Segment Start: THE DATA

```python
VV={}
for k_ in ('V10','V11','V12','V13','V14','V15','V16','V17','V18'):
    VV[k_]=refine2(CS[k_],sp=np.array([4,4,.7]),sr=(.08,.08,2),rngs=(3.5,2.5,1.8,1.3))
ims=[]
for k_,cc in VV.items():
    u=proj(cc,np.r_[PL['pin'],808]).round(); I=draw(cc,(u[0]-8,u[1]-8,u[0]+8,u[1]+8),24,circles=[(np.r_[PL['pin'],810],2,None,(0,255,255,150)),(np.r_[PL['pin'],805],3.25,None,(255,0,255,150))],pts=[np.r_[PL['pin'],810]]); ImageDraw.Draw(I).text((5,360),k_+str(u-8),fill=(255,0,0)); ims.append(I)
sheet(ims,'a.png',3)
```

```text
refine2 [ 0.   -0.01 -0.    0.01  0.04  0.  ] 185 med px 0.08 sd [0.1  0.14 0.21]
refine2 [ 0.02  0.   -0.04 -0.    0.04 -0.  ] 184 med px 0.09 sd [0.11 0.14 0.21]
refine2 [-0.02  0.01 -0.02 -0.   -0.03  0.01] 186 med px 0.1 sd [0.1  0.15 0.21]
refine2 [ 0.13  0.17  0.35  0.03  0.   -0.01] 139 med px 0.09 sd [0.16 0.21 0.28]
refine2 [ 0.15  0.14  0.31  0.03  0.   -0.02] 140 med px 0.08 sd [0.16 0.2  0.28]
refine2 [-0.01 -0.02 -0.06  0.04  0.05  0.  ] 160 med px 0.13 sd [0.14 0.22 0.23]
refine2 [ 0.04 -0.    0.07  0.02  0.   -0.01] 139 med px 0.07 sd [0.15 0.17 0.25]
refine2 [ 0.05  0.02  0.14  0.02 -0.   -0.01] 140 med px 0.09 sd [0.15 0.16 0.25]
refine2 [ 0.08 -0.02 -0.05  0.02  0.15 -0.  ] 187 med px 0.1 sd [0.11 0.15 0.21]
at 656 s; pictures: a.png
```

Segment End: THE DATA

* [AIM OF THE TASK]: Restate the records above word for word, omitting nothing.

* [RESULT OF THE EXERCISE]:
```python
VV={}
for k_ in ('V10','V11','V12','V13','V14','V15','V16','V17','V18'):
    VV[k_]=refine2(CS[k_],sp=np.array([4,4,.7]),sr=(.08,.08,2),rngs=(3.5,2.5,1.8,1.3))
ims=[]
for k_,cc in VV.items():
    u=proj(cc,np.r_[PL['pin'],808]).round(); I=draw(cc,(u[0]-8,u[1]-8,u[0]+8,u[1]+8),24,circles=[(np.r_[PL['pin'],810],2,None,(0,255,255,150)),(np.r_[PL['pin'],805],3.25,None,(255,0,255,150))],pts=[np.r_[PL['pin'],810]]); ImageDraw.Draw(I).text((5,360),k_+str(u-8),fill=(255,0,0)); ims.append(I)
sheet(ims,'a.png',3)
```

```text
refine2 [ 0.   -0.01 -0.    0.01  0.04  0.  ] 185 med px 0.08 sd [0.1  0.14 0.21]
refine2 [ 0.02  0.   -0.04 -0.    0.04 -0.  ] 184 med px 0.09 sd [0.11 0.14 0.21]
refine2 [-0.02  0.01 -0.02 -0.   -0.03  0.01] 186 med px 0.1 sd [0.1  0.15 0.21]
refine2 [ 0.13  0.17  0.35  0.03  0.   -0.01] 139 med px 0.09 sd [0.16 0.21 0.28]
refine2 [ 0.15  0.14  0.31  0.03  0.   -0.02] 140 med px 0.08 sd [0.16 0.2  0.28]
refine2 [-0.01 -0.02 -0.06  0.04  0.05  0.  ] 160 med px 0.13 sd [0.14 0.22 0.23]
refine2 [ 0.04 -0.    0.07  0.02  0.   -0.01] 139 med px 0.07 sd [0.15 0.17 0.25]
refine2 [ 0.05  0.02  0.14  0.02 -0.   -0.01] 140 med px 0.09 sd [0.15 0.16 0.25]
refine2 [ 0.08 -0.02 -0.05  0.02  0.15 -0.  ] 187 med px 0.1 sd [0.11 0.15 0.21]
at 656 s; pictures: a.png
```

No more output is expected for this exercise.